Ella tenía una cabeza bastante grande, sobre todo a causa de sus abundantes cabellos negros, que llevaba recogidos en un rodete sobre la nuca; su cara era agraciada, blanca y limpia, sin el menor rastro de polvos o de carmín; los ojos grandes, pero inexpresivos. Sin duda dicha inexpresividad era debida también a su voluntad de reserva, por la cual, si tenía que mover las pupilas, lo hacía con lentitud y circunspección, casi como asegurándose antes de que el objeto que miraba no era desagradable o indigno y de que el movimiento de sus ojos no podía ser mal interpretado. Lo mismo podía decirse de sus sonrisas, infrecuentes y siempre tan breves que era difícil comprender si sonreía de verdad de alegría o sólo por complacer a su interlocutor.

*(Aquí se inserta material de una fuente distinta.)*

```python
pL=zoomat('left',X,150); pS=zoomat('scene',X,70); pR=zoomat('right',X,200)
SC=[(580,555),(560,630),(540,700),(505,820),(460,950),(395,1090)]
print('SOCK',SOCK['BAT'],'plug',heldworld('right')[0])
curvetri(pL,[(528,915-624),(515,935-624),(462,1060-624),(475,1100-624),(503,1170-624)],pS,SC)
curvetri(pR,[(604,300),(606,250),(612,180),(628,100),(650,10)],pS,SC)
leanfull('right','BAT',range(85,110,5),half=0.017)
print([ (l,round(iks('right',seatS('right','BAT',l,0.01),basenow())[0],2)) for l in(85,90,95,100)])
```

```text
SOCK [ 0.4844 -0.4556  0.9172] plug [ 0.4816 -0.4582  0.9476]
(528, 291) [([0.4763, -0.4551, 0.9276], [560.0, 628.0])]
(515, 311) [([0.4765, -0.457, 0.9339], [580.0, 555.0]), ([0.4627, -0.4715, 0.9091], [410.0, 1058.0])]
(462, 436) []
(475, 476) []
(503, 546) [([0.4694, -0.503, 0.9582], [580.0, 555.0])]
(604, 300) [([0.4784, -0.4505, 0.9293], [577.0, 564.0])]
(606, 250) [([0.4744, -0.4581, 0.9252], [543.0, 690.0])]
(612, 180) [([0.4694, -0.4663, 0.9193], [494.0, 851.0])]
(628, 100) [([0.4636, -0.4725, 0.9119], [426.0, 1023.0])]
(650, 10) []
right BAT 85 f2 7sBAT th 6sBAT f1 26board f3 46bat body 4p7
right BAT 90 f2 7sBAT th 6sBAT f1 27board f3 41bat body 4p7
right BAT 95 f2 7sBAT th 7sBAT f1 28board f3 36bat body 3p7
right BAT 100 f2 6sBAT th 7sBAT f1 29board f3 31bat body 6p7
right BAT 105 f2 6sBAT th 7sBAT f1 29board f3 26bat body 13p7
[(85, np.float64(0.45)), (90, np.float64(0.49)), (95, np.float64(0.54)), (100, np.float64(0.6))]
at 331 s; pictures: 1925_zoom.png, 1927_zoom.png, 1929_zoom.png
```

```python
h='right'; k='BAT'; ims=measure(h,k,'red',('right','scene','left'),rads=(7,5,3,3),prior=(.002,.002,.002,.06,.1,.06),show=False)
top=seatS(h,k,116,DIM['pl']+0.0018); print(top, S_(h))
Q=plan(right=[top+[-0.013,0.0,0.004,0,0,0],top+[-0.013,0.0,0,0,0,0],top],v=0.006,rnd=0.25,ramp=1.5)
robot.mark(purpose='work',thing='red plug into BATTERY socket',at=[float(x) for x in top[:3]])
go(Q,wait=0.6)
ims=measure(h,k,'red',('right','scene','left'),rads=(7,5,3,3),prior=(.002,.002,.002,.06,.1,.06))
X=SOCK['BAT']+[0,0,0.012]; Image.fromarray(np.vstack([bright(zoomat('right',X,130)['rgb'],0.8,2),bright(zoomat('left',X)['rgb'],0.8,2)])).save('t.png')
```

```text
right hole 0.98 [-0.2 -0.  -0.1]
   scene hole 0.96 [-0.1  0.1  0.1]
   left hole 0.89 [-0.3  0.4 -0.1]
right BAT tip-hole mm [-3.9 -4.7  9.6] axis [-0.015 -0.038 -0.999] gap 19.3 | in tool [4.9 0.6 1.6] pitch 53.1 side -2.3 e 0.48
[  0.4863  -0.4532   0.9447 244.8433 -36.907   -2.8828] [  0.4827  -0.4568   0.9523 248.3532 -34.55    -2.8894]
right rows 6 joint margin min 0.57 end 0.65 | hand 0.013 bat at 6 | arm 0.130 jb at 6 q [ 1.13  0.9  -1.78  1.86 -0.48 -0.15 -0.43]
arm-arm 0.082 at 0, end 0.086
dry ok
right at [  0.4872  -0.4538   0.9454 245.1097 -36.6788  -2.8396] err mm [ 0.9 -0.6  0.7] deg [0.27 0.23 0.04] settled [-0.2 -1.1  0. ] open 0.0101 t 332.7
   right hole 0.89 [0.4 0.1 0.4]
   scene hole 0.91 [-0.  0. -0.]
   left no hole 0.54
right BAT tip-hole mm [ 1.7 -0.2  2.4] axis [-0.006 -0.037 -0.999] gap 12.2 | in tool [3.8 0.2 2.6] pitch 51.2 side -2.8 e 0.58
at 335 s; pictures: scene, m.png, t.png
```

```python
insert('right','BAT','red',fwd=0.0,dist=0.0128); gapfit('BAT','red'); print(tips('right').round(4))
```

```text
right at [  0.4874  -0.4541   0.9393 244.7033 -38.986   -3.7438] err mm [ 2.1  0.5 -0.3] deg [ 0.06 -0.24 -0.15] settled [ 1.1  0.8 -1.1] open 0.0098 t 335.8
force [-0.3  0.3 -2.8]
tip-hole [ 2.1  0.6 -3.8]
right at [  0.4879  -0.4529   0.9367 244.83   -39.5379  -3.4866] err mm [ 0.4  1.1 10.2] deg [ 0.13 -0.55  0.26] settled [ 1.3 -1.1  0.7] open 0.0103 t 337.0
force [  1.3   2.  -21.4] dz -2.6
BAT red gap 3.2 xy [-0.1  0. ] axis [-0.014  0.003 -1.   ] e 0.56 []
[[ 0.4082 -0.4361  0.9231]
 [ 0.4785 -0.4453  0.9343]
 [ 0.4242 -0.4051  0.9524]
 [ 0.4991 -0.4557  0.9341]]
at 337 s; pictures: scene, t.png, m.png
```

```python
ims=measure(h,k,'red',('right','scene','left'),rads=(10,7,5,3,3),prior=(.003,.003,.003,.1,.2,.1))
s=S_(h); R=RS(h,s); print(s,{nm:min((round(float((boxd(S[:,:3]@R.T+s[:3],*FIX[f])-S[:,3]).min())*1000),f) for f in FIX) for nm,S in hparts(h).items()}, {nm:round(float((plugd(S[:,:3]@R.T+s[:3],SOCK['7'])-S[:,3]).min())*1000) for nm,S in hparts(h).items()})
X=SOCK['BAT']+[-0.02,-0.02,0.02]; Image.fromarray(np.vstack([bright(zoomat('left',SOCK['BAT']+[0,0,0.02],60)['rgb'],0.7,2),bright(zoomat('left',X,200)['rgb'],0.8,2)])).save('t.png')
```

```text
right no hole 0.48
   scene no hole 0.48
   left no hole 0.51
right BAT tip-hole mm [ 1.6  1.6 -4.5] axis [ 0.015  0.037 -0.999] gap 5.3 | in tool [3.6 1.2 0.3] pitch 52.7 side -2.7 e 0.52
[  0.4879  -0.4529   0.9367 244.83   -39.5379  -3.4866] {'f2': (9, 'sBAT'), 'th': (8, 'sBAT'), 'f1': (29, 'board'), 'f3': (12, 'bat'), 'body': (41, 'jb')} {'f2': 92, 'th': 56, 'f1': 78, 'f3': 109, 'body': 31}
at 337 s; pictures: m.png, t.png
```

Yo había conocido a Clara tras un período de mi vida especialmente desordenado. Quizás había sido el contraste entre ella y las mujeres que entonces trataba, más que una verdadera y honda atracción, lo que había contribuido a que me hiciera la ilusión de estar enamorado. Y, en realidad, esto ocurre muy a menudo: se considera como un sentimiento afectivo lo que no es más que una sensación de aburrimiento, un deseo de cambios, una aspiración ideal u otro estímulo parecido, poco amoroso. Entonces mi estado de ánimo era poco menos que desesperado; y Clara, al aparecer en ese momento como una especie de alba tras una noche tenebrosa, había despertado en mí un entusiasmo efímero y lleno de buena voluntad que cometí el error de tomar por amor. Sin reflexionar, impetuosamente, la pedí en matrimonio. Mi propuesta fue aceptada y se fijó la boda para unos meses después, tan pronto como se ultimaran los preparativos. Aquellos manteles y aquellas sábanas que con tanta frecuencia envolvían las piernas de la madre de Clara eran justamente los que, una vez casado, utilizaría para dormir y para comer. Pero precisamente cuando todo parecía marchar de la mejor manera, empecé a arrepentirme de mi apresurada decisión.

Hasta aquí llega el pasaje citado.